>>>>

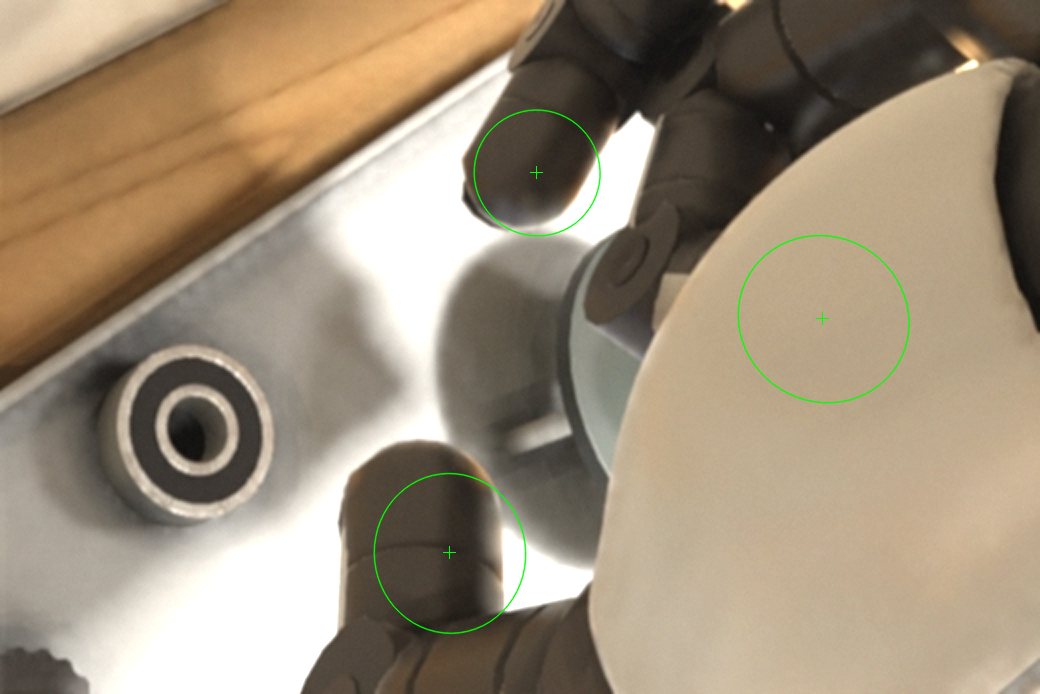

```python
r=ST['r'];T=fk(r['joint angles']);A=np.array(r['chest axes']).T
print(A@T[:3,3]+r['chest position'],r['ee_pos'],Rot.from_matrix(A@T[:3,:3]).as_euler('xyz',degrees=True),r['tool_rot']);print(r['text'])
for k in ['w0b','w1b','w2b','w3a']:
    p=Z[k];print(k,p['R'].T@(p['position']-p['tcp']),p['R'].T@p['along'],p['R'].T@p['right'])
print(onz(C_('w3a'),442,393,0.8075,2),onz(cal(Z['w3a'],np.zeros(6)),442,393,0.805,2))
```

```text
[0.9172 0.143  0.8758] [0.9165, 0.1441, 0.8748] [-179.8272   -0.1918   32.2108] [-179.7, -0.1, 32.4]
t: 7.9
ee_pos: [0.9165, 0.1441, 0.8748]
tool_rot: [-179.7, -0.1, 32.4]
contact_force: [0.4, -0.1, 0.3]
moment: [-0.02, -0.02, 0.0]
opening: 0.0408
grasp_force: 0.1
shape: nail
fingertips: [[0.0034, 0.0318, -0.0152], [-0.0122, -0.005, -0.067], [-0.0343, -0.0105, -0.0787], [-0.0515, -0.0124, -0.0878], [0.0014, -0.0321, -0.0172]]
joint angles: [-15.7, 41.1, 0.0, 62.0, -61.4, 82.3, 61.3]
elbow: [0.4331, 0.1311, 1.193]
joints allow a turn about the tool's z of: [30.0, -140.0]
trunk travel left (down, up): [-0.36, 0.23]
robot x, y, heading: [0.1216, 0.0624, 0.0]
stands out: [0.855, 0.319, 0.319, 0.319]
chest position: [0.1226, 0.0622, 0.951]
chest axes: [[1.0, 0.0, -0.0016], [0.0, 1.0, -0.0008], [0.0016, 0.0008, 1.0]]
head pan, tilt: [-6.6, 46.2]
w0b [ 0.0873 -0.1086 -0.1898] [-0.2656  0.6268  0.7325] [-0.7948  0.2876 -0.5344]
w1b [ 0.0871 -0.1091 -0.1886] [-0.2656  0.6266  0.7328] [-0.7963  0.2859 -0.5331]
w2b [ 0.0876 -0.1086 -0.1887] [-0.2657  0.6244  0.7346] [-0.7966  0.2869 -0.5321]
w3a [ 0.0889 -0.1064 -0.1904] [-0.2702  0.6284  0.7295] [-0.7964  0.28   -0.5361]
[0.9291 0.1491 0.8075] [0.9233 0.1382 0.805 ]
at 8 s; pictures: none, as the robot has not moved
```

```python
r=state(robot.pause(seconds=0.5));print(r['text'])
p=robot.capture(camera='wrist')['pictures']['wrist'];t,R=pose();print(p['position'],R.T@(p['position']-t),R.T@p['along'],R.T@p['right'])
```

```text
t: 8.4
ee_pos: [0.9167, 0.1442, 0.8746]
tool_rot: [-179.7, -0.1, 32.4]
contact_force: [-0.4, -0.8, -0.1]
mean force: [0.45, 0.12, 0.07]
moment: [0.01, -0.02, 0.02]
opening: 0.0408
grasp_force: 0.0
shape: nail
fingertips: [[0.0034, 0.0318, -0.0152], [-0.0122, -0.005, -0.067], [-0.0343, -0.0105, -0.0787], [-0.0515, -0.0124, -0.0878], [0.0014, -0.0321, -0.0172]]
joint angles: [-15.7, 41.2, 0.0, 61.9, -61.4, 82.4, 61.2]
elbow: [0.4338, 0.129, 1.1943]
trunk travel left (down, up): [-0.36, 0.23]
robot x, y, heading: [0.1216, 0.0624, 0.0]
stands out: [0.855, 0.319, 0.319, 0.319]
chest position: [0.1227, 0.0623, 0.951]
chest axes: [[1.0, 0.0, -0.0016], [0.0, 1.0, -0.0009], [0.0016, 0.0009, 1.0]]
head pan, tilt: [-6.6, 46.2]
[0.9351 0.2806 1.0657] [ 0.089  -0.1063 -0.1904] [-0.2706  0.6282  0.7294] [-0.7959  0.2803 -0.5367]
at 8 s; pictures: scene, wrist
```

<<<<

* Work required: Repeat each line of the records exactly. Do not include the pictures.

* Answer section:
```python
r=ST['r'];T=fk(r['joint angles']);A=np.array(r['chest axes']).T
print(A@T[:3,3]+r['chest position'],r['ee_pos'],Rot.from_matrix(A@T[:3,:3]).as_euler('xyz',degrees=True),r['tool_rot']);print(r['text'])
for k in ['w0b','w1b','w2b','w3a']:
    p=Z[k];print(k,p['R'].T@(p['position']-p['tcp']),p['R'].T@p['along'],p['R'].T@p['right'])
print(onz(C_('w3a'),442,393,0.8075,2),onz(cal(Z['w3a'],np.zeros(6)),442,393,0.805,2))
```

```text
[0.9172 0.143  0.8758] [0.9165, 0.1441, 0.8748] [-179.8272   -0.1918   32.2108] [-179.7, -0.1, 32.4]
t: 7.9
ee_pos: [0.9165, 0.1441, 0.8748]
tool_rot: [-179.7, -0.1, 32.4]
contact_force: [0.4, -0.1, 0.3]
moment: [-0.02, -0.02, 0.0]
opening: 0.0408
grasp_force: 0.1
shape: nail
fingertips: [[0.0034, 0.0318, -0.0152], [-0.0122, -0.005, -0.067], [-0.0343, -0.0105, -0.0787], [-0.0515, -0.0124, -0.0878], [0.0014, -0.0321, -0.0172]]
joint angles: [-15.7, 41.1, 0.0, 62.0, -61.4, 82.3, 61.3]
elbow: [0.4331, 0.1311, 1.193]
joints allow a turn about the tool's z of: [30.0, -140.0]
trunk travel left (down, up): [-0.36, 0.23]
robot x, y, heading: [0.1216, 0.0624, 0.0]
stands out: [0.855, 0.319, 0.319, 0.319]
chest position: [0.1226, 0.0622, 0.951]
chest axes: [[1.0, 0.0, -0.0016], [0.0, 1.0, -0.0008], [0.0016, 0.0008, 1.0]]
head pan, tilt: [-6.6, 46.2]
w0b [ 0.0873 -0.1086 -0.1898] [-0.2656  0.6268  0.7325] [-0.7948  0.2876 -0.5344]
w1b [ 0.0871 -0.1091 -0.1886] [-0.2656  0.6266  0.7328] [-0.7963  0.2859 -0.5331]
w2b [ 0.0876 -0.1086 -0.1887] [-0.2657  0.6244  0.7346] [-0.7966  0.2869 -0.5321]
w3a [ 0.0889 -0.1064 -0.1904] [-0.2702  0.6284  0.7295] [-0.7964  0.28   -0.5361]
[0.9291 0.1491 0.8075] [0.9233 0.1382 0.805 ]
at 8 s; pictures: none, as the robot has not moved
```

```python
r=state(robot.pause(seconds=0.5));print(r['text'])
p=robot.capture(camera='wrist')['pictures']['wrist'];t,R=pose();print(p['position'],R.T@(p['position']-t),R.T@p['along'],R.T@p['right'])
```

```text
t: 8.4
ee_pos: [0.9167, 0.1442, 0.8746]
tool_rot: [-179.7, -0.1, 32.4]
contact_force: [-0.4, -0.8, -0.1]
mean force: [0.45, 0.12, 0.07]
moment: [0.01, -0.02, 0.02]
opening: 0.0408
grasp_force: 0.0
shape: nail
fingertips: [[0.0034, 0.0318, -0.0152], [-0.0122, -0.005, -0.067], [-0.0343, -0.0105, -0.0787], [-0.0515, -0.0124, -0.0878], [0.0014, -0.0321, -0.0172]]
joint angles: [-15.7, 41.2, 0.0, 61.9, -61.4, 82.4, 61.2]
elbow: [0.4338, 0.129, 1.1943]
trunk travel left (down, up): [-0.36, 0.23]
robot x, y, heading: [0.1216, 0.0624, 0.0]
stands out: [0.855, 0.319, 0.319, 0.319]
chest position: [0.1227, 0.0623, 0.951]
chest axes: [[1.0, 0.0, -0.0016], [0.0, 1.0, -0.0009], [0.0016, 0.0009, 1.0]]
head pan, tilt: [-6.6, 46.2]
[0.9351 0.2806 1.0657] [ 0.089  -0.1063 -0.1904] [-0.2706  0.6282  0.7294] [-0.7959  0.2803 -0.5367]
at 8 s; pictures: scene, wrist
```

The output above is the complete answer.